How homestead exemption can lower the real estate taxes on your home
Attorney Tom Olsen: Let's talk about what you were talking about, and that is real estate taxes. Here in the state of Florida, there is a real estate homestead exemption. There's two types of exemptions, but we're going to focus on the one that has to do with your real estate taxes. If it's your home and you've applied for a homestead exemption, and it's been granted to you, they will do two things for you.
Number one, they're going to knock $50,000 off the appraised value every year. That's going to save you about $750 a year in real estate taxes over somebody who does not have homestead exemption.
Number two, they cannot raise the assessed value of your home by more than 3% in any calendar year.
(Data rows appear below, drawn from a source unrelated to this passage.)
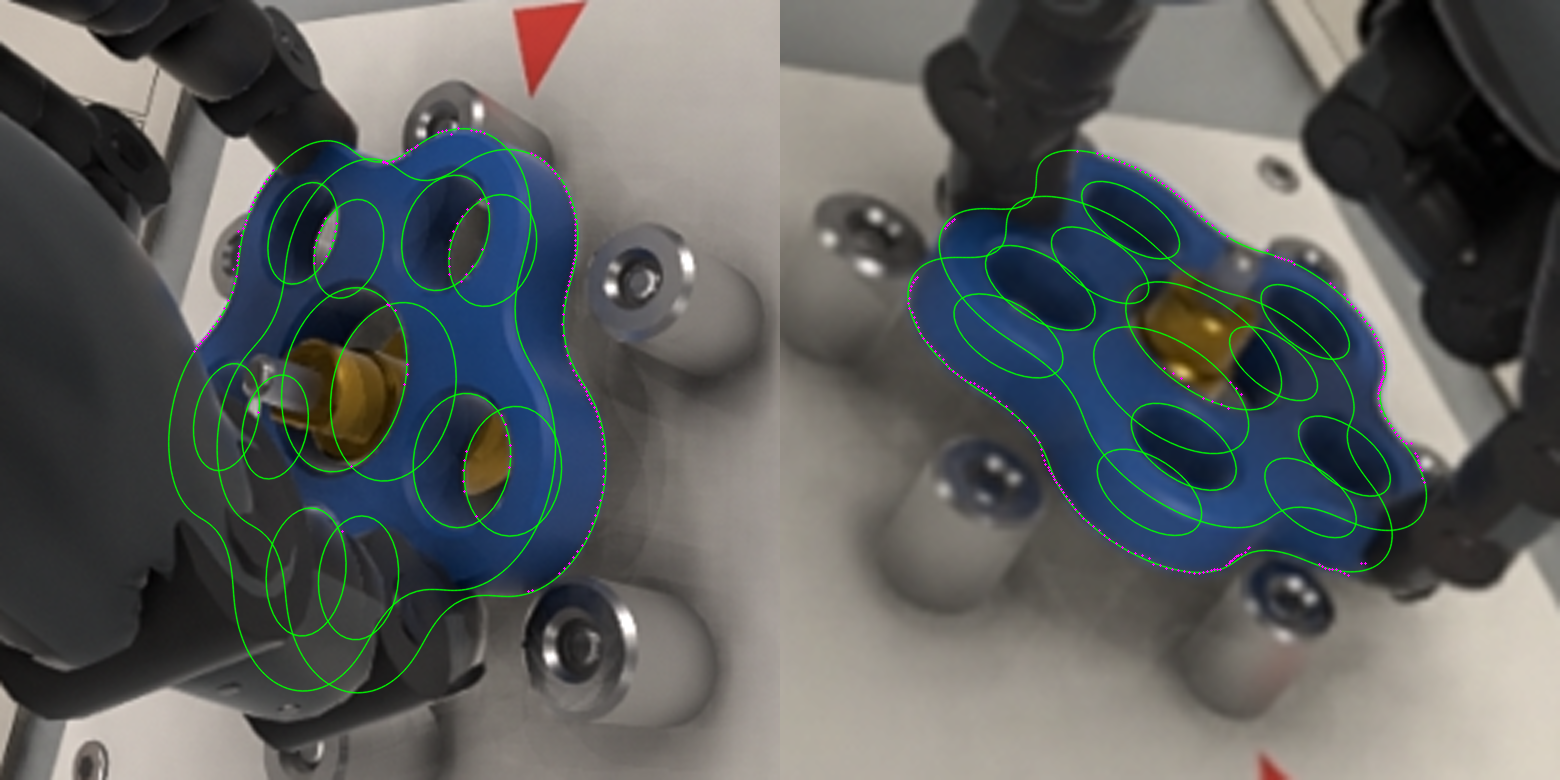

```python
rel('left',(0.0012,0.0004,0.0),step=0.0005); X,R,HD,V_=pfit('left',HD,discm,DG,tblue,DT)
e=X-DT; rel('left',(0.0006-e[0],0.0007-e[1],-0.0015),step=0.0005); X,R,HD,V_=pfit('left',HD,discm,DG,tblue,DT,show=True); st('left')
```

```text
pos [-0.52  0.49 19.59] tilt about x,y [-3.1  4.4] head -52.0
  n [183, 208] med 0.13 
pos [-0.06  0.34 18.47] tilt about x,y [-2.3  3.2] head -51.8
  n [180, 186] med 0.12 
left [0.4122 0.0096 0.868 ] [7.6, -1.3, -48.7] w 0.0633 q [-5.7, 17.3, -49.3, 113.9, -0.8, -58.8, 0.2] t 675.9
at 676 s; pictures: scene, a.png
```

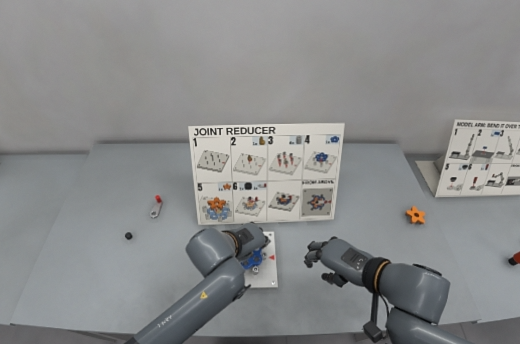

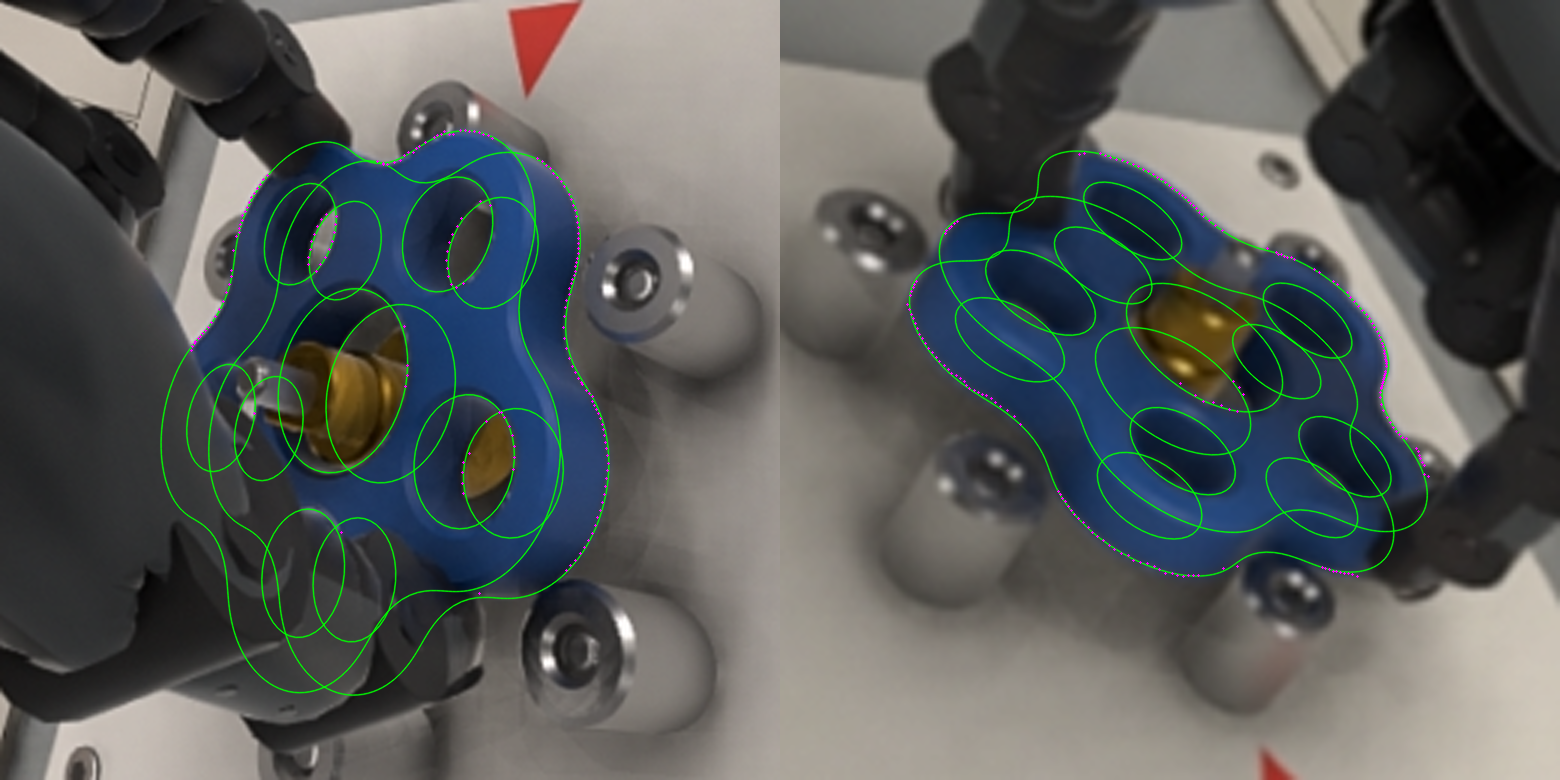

What that means is that people like you and me, where we've owned our home for 20 or 25 years, our real estate taxes are artificially low because the tax assessor's office cannot raise the value by more than 3% per year.
What happens is that when somebody passes away and the kids inherit the home, or if we were to sell our home and somebody were to pay full retail value for it, boy, that's when the tax collector's office creates a big bump in what the value of that property is and what the real estate tax bill is going to be. I think that that's a very unpleasant surprise for people that maybe they don't get it until the last minute.
Attorney Chris Merrill: I agree. I think that that's one of those things where they don't until the last minute. Again, maybe that was not the case in this situation, but I think for a lot of people, it is something that they're not factoring into the equation necessarily on the front end.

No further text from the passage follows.